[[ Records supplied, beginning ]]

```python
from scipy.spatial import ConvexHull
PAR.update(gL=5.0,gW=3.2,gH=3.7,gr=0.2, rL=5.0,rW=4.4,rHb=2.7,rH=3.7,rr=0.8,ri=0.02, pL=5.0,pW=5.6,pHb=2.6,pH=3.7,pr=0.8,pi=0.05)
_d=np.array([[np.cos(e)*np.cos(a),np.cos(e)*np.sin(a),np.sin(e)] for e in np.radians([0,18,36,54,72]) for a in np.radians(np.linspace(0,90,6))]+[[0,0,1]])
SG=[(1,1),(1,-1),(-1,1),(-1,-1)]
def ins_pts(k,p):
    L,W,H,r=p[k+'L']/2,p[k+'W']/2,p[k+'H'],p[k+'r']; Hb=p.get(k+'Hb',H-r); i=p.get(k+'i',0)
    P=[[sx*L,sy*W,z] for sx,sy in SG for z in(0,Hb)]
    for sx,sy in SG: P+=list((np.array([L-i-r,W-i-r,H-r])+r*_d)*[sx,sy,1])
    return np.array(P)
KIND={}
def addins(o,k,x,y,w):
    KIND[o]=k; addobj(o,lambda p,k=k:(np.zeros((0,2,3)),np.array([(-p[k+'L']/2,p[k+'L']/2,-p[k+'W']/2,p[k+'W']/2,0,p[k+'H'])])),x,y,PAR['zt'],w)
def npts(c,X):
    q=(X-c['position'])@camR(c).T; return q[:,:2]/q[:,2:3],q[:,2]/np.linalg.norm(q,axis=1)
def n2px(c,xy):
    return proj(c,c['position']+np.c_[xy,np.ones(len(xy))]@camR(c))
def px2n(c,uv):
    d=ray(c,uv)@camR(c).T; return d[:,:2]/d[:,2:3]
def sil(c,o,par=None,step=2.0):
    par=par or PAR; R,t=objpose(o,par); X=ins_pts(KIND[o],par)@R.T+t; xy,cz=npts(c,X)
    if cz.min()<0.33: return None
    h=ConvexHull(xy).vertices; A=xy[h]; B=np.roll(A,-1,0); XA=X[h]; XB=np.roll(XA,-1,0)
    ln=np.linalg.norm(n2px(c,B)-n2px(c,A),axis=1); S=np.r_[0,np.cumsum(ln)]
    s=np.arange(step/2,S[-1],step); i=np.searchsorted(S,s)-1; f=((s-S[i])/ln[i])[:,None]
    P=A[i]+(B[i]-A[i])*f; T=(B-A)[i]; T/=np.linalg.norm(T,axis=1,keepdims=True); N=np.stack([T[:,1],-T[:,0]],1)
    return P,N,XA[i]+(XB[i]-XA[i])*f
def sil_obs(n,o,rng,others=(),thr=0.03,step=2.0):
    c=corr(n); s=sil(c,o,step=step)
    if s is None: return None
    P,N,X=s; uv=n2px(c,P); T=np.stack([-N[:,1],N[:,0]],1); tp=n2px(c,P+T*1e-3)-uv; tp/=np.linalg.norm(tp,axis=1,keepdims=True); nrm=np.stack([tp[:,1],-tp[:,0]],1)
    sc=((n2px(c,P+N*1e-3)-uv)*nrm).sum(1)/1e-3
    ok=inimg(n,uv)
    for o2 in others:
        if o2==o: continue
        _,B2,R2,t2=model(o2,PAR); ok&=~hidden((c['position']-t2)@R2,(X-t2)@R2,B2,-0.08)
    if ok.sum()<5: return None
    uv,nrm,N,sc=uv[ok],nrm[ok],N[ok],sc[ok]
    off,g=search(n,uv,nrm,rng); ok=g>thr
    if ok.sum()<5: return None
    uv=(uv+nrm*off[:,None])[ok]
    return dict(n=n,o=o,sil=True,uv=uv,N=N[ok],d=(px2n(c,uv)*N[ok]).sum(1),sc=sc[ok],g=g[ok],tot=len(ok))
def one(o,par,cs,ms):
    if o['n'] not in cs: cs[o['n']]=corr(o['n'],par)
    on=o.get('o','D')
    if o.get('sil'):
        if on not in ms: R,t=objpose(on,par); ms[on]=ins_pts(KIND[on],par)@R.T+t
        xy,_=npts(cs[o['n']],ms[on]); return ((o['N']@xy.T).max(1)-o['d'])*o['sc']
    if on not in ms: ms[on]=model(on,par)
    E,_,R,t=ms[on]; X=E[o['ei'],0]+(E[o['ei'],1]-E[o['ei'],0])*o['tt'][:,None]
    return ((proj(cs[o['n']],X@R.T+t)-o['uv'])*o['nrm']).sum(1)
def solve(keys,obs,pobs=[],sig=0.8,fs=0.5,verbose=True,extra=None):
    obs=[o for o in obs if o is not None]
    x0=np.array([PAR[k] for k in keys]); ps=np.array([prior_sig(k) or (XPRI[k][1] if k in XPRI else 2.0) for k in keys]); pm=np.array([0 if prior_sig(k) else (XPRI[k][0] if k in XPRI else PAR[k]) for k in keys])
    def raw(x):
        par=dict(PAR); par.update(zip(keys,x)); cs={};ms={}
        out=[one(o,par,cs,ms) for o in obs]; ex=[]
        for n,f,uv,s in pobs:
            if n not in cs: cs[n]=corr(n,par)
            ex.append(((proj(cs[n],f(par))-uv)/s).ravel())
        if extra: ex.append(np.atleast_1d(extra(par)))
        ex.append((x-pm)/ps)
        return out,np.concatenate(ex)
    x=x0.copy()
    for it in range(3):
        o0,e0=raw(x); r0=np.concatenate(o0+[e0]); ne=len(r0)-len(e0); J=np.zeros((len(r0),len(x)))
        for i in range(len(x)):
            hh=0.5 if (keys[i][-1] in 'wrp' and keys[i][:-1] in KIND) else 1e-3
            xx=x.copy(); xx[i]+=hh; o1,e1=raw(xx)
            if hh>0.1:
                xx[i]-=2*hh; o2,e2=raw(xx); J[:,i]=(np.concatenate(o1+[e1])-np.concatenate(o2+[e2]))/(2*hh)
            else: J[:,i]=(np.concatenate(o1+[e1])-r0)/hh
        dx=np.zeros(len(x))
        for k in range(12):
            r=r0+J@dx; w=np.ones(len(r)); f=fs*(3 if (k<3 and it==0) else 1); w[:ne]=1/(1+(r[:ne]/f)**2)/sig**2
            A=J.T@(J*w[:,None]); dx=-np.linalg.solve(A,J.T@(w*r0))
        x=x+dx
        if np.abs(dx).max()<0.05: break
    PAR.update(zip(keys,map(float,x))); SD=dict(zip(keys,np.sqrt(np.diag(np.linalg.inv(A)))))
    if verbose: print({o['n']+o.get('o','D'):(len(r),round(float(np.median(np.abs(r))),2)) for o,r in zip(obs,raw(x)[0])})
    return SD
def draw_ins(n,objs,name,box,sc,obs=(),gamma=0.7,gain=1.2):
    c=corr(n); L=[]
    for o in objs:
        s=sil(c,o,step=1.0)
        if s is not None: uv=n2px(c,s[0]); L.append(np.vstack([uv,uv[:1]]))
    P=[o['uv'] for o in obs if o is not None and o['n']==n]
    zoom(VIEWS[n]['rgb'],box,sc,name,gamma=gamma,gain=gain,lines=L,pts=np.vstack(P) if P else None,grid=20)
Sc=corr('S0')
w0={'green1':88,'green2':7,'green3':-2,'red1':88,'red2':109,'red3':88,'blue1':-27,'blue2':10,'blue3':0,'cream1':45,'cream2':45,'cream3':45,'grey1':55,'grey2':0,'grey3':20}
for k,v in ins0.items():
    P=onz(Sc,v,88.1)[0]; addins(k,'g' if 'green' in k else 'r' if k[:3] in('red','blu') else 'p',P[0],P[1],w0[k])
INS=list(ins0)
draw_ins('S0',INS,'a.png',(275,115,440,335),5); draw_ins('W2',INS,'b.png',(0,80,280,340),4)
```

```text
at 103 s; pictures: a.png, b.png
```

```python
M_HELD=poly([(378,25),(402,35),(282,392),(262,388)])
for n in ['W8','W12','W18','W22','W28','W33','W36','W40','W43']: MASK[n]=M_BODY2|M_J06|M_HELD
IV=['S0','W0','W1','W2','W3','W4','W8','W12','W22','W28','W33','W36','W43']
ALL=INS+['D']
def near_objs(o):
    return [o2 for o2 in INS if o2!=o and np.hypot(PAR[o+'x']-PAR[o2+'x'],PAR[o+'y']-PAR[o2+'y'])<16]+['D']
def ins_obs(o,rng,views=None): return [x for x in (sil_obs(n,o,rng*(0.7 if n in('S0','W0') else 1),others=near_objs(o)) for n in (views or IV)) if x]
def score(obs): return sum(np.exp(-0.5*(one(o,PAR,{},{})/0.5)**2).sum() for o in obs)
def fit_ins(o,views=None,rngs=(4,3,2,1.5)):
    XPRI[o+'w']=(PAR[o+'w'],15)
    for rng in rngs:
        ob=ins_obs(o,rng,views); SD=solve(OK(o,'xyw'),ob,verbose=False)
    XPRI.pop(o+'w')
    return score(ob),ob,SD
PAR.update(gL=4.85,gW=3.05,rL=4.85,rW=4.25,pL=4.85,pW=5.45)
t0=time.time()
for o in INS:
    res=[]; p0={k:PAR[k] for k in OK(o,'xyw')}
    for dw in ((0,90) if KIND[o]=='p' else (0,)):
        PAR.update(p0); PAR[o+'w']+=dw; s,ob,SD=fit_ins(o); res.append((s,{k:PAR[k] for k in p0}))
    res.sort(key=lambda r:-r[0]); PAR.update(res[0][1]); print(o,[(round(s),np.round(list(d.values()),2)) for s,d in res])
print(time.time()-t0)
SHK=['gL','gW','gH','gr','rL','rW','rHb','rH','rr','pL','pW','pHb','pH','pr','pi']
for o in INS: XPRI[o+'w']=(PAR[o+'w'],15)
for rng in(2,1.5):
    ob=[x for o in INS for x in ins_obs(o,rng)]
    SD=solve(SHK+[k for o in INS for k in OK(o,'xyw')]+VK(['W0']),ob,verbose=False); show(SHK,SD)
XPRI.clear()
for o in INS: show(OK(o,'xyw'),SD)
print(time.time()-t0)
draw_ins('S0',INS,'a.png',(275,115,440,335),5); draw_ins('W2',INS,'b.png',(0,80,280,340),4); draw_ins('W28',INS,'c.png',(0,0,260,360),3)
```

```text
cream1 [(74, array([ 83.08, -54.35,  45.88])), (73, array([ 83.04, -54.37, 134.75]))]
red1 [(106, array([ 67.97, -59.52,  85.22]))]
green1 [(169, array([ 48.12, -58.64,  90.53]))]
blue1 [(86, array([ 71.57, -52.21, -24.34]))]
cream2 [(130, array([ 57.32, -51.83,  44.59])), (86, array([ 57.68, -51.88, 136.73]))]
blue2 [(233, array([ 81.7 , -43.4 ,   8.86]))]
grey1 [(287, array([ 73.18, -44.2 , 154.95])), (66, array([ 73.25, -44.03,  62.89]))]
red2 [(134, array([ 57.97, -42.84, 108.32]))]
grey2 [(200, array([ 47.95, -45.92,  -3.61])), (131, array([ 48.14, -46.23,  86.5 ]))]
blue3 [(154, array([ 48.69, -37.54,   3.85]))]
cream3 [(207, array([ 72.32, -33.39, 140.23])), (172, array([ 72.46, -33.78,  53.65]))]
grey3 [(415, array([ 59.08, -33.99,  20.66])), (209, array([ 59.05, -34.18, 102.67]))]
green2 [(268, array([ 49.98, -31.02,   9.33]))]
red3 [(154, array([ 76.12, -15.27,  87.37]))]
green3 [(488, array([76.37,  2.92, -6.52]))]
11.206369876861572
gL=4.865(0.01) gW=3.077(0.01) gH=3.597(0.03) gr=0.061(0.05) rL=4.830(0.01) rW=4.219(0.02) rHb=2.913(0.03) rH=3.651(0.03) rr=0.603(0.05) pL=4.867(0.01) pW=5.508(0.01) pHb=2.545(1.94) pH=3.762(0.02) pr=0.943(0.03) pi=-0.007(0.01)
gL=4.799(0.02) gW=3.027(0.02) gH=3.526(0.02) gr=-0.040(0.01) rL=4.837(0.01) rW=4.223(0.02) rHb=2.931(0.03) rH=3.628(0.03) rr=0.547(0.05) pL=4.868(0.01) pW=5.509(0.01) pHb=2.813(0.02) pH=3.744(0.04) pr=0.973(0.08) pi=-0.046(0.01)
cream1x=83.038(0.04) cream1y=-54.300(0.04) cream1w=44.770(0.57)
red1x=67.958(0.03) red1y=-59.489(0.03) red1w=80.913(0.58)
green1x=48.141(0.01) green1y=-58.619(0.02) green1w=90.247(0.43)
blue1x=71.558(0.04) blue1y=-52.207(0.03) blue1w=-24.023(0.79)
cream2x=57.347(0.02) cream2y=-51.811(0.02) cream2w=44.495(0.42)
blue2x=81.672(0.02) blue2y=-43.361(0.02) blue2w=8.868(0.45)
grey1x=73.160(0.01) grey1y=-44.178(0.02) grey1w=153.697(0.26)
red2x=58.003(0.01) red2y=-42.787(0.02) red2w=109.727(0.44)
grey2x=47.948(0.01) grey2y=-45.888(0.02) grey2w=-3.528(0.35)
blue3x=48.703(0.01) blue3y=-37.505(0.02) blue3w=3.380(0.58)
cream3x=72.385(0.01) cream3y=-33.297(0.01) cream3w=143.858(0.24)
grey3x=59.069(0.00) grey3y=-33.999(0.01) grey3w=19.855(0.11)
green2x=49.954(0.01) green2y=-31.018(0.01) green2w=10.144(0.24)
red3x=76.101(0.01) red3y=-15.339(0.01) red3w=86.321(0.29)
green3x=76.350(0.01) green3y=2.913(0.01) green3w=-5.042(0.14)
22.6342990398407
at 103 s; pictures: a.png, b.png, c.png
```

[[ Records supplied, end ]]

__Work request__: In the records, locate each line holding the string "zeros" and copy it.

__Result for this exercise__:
    KIND[o]=k; addobj(o,lambda p,k=k:(np.zeros((0,2,3)),np.array([(-p[k+'L']/2,p[k+'L']/2,-p[k+'W']/2,p[k+'W']/2,0,p[k+'H'])])),x,y,PAR['zt'],w)
        o0,e0=raw(x); r0=np.concatenate(o0+[e0]); ne=len(r0)-len(e0); J=np.zeros((len(r0),len(x)))
        dx=np.zeros(len(x))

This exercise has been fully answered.